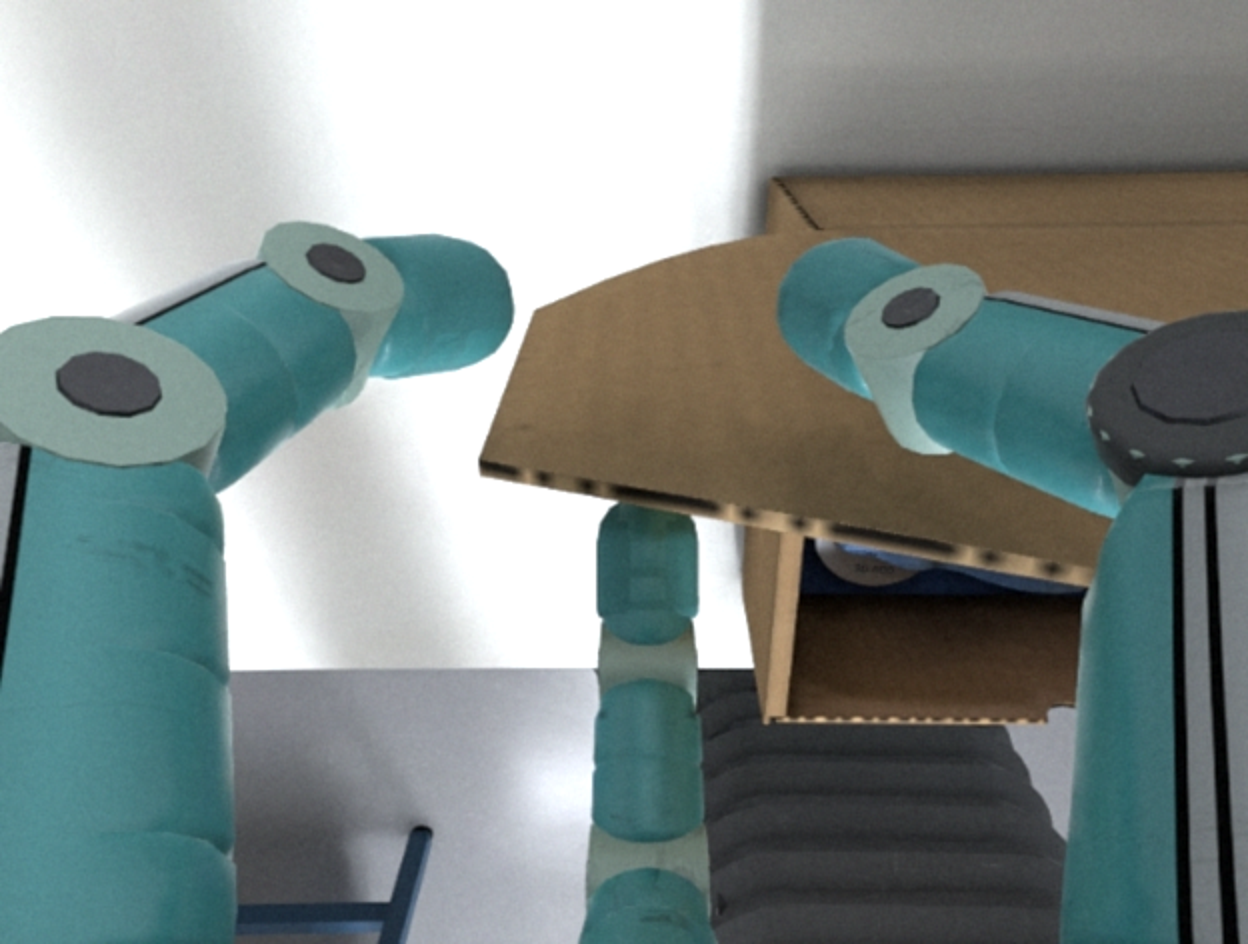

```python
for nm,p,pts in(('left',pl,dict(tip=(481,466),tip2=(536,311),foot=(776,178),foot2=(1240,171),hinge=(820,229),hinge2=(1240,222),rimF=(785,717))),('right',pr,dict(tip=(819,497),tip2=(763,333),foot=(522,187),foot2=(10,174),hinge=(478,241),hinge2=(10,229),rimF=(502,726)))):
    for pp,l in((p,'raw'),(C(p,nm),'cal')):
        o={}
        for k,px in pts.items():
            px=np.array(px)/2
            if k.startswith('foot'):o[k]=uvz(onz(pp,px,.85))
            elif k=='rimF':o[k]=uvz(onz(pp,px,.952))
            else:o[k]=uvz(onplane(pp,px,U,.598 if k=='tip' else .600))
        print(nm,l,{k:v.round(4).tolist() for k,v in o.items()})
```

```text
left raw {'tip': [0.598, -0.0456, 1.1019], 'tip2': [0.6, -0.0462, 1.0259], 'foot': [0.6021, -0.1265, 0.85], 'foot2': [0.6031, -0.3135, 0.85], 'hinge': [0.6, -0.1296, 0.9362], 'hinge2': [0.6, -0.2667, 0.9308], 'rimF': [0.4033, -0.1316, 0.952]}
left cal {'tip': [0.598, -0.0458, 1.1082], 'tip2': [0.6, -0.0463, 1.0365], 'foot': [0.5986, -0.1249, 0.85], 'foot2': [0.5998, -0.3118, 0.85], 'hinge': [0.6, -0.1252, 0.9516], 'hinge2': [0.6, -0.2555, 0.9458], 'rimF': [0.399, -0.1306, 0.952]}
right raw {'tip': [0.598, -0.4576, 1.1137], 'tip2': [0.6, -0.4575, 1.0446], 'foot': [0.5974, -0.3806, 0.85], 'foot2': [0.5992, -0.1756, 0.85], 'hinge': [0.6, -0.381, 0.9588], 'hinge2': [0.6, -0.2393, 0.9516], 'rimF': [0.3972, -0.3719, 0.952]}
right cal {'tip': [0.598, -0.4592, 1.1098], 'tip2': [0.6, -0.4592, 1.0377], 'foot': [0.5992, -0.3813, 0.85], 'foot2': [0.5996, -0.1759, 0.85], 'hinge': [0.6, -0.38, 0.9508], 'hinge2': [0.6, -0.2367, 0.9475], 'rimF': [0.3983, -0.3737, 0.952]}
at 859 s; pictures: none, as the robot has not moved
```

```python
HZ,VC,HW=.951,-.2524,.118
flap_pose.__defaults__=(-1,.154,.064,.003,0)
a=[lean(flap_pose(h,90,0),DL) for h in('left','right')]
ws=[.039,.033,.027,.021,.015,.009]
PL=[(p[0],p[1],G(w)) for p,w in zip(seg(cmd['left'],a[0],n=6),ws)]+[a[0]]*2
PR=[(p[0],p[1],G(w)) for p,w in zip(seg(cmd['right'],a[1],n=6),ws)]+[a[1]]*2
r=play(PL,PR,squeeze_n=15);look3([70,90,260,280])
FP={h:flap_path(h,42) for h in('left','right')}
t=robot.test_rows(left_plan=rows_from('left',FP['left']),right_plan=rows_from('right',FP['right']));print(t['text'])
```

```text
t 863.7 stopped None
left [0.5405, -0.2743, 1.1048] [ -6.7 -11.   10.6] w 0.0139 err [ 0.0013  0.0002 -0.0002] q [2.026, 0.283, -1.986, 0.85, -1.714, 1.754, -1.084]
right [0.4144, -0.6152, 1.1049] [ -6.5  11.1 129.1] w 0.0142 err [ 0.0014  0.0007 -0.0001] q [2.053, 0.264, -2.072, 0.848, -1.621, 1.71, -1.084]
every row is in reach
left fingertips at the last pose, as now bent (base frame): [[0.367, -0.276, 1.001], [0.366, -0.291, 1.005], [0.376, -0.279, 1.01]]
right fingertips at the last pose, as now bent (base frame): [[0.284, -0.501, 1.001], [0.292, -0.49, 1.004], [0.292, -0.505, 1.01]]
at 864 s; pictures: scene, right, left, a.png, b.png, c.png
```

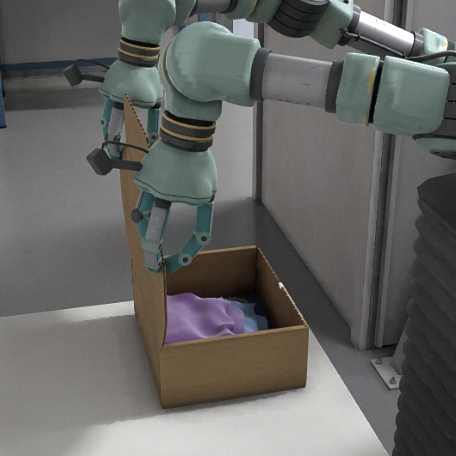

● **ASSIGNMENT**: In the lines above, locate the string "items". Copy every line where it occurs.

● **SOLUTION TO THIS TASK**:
        for k,px in pts.items():
        print(nm,l,{k:v.round(4).tolist() for k,v in o.items()})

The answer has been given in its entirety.